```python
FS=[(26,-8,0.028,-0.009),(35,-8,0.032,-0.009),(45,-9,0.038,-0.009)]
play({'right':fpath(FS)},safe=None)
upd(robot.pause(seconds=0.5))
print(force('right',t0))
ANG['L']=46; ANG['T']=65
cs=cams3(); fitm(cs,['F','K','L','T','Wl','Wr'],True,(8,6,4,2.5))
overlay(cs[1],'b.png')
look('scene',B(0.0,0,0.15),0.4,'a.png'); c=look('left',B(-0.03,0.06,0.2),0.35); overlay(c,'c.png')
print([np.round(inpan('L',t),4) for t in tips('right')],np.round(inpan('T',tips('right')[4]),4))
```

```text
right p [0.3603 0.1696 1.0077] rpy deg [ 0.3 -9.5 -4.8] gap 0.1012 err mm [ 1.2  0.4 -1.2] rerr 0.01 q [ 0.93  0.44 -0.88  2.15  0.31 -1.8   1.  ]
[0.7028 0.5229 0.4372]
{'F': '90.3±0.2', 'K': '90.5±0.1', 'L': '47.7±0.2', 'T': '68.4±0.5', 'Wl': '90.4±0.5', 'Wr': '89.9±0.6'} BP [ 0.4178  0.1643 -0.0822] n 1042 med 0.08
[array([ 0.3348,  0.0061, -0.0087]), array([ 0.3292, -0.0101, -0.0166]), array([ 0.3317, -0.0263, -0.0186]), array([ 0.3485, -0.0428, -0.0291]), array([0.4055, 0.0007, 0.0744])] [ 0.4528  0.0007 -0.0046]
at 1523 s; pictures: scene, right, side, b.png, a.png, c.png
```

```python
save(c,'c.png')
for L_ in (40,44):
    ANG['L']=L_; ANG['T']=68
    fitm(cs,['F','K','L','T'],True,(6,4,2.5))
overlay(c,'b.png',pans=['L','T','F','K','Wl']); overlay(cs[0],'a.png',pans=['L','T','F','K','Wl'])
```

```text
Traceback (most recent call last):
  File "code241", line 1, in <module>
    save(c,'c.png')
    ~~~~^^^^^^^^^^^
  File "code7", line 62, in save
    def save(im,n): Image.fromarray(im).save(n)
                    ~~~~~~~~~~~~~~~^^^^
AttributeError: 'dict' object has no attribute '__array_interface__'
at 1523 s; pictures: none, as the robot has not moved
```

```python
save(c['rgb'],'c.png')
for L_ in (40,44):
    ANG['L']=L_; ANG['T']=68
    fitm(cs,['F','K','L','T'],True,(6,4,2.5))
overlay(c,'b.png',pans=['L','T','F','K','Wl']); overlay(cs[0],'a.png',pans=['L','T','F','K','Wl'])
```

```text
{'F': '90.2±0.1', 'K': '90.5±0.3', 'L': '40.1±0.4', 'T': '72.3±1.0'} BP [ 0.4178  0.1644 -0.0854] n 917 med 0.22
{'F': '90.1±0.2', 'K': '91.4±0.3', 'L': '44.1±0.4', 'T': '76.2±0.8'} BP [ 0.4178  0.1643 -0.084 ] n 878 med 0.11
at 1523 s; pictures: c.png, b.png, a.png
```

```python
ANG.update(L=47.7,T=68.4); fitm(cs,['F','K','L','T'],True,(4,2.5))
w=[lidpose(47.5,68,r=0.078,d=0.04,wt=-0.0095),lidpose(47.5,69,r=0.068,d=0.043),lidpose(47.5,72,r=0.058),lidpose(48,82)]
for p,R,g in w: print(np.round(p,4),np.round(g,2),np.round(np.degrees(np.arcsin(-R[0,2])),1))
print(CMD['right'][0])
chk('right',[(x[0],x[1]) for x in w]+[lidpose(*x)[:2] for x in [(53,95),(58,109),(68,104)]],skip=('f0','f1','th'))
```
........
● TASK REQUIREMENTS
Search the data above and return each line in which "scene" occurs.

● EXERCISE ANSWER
look('scene',B(0.0,0,0.15),0.4,'a.png'); c=look('left',B(-0.03,0.06,0.2),0.35); overlay(c,'c.png')
at 1523 s; pictures: scene, right, side, b.png, a.png, c.png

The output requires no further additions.